St. Nicholas Greek Orthodox Church finally reopens at the World Trade Center

Posted On Thu, December 8, 2022 By

Posted On Thu, December 8, 2022 By In Architecture, Construction Update, Financial District

All photos © Alan Karchmer for Santiago Calatrava unless otherwise noted

The only house of worship that was totally destroyed during the September 11 attacks finally reopened to the public this week. Designed by Santiago Calatrava, the new St. Nicholas Greek Orthodox Church and National Shrine, now located at 130 Liberty Street, resumed regular parish life with a prayer service on Monday. Inspired by Byzantine architecture, Calatrava designed a facade that appears to glow from within; the church will be illuminated every night as a beacon of hope at the site.

Calatrava, the same architect behind the now-iconic transportation hub World Trade Center Oculus, designed the new church to resemble the Byzantine churches of Hagia Sophia and the Church of the Holy Savior in Istanbul.

The drum and dome are divided into 40 faceted panels in honor of the 40 windows in the Hagia Sophia dome, according to the architect. The towers are clad in Pentelic marble, inspired by a mosaic of the Madonna and Child Enthroned at the Hagia Sophia. Its dome is adorned with a six-foot-three-inch Justinian cross.

A symbol of hope at the World Trade Center site, the dome will be illuminated every night.

“To see the St. Nicholas Greek Orthodox Church and National Shrine finally open is emblematic of Lower Manhattan’s storied future and defining past,” Calatrava said in a statement to The Architect’s Newspaper.

“I hope to see this structure serve its purpose as a sanctuary for worship but also as a place for reflection on what the city endured and how it is moving forward. Architecture can have an intrinsic symbolic value, which is not written or expressed in a specific way but in an abstract and synthetic manner, sending a message and thus leaving a lasting legacy.”
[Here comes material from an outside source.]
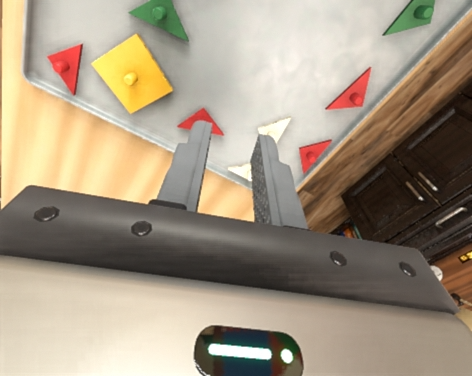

Photo credit: The Friends of St Nicholas

Originally located at 155 Cedar Street, St. Nicholas Church was completely destroyed during the September 11 attacks. The original building was constructed in 1832 as a tavern and was purchased by congregants and converted into a church in 1922.
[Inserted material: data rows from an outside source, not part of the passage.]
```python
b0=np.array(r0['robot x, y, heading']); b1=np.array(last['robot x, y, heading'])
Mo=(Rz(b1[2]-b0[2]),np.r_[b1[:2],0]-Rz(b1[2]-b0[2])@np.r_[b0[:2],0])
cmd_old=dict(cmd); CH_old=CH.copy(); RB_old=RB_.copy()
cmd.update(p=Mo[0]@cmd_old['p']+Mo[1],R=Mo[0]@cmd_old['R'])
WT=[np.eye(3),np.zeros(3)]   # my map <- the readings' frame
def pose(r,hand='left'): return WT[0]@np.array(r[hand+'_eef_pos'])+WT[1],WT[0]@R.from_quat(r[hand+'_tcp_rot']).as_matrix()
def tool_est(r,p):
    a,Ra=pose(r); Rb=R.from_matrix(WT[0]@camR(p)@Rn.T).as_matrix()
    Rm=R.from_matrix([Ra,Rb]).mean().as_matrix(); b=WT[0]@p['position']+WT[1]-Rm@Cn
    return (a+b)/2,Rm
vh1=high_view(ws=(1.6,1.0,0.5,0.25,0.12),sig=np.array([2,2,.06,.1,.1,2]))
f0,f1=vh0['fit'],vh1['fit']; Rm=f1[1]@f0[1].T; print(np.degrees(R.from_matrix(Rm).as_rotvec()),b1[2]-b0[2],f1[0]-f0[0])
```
Work to rebuild the church in the Financial District’s Liberty Park began in 2015 and its 50-foot dome was completed in late 2016. Initially projected to cost $20 million, the cost skyrocketed to $58 million, causing construction to come to a halt in 2017 due to the Greek Orthodox Archdiocese of America’s lack of funding.

In late 2018, the Port Authority offered to financially support the church’s construction, since the new location is on land in Liberty Park the agency owns.
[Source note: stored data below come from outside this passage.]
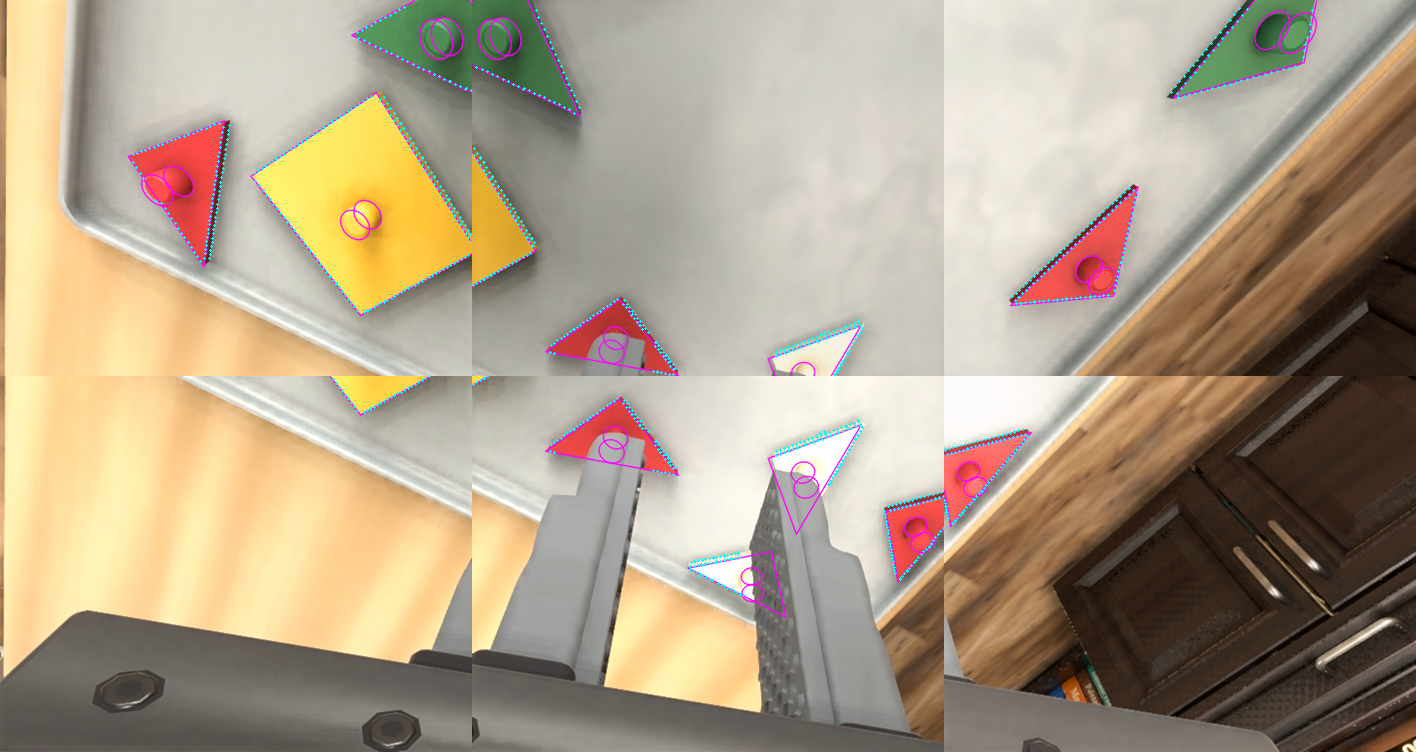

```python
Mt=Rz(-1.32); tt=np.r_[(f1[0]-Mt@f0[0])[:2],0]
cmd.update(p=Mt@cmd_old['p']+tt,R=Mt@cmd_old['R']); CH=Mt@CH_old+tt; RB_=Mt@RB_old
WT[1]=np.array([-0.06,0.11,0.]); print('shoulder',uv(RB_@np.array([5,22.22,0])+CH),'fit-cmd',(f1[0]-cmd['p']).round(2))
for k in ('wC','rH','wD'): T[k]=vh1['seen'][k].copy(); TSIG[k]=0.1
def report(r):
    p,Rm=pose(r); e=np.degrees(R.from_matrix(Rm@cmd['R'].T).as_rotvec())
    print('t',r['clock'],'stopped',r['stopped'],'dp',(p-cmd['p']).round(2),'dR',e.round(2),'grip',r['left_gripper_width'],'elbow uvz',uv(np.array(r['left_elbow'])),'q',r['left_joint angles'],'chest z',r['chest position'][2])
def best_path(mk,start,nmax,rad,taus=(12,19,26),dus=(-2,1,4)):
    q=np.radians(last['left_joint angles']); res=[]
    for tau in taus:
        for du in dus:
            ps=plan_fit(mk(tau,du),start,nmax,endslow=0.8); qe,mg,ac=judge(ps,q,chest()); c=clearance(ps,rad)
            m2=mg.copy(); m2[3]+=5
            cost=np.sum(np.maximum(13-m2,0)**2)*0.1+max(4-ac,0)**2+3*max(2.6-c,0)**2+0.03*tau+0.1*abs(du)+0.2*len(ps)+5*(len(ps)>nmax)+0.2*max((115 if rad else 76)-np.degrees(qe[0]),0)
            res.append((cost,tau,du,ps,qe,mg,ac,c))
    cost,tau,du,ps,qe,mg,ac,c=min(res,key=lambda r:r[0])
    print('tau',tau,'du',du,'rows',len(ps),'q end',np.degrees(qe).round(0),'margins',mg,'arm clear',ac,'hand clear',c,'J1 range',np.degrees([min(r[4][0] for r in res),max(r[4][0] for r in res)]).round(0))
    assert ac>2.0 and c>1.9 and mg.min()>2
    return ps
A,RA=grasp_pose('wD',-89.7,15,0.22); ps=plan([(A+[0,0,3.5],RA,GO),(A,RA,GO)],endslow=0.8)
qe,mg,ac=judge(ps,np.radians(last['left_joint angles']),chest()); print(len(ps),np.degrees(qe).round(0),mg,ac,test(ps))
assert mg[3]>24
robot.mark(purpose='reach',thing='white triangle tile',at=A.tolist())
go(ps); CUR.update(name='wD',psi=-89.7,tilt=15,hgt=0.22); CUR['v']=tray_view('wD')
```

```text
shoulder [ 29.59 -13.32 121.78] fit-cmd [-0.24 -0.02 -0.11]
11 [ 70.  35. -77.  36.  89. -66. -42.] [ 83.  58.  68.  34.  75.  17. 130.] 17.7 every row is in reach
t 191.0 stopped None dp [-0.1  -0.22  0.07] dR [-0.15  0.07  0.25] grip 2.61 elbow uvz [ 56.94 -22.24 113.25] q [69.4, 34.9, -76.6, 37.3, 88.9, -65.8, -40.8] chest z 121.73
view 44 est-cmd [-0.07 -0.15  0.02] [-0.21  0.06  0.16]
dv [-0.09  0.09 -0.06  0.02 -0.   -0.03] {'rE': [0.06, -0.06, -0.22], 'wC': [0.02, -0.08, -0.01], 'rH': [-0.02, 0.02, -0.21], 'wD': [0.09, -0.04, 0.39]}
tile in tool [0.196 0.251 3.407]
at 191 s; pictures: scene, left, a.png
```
In early 2020, former Gov. Andrew Cuomo announced the launch of Friends of St. Nicholas, a non-profit organization that would work alongside the Port Authority to resume the construction of the church. Work began once again in August 2020.

Last year, on the 20th anniversary of 9/11, the nearly complete church was lit for the first time to commemorate the lives lost during the attacks.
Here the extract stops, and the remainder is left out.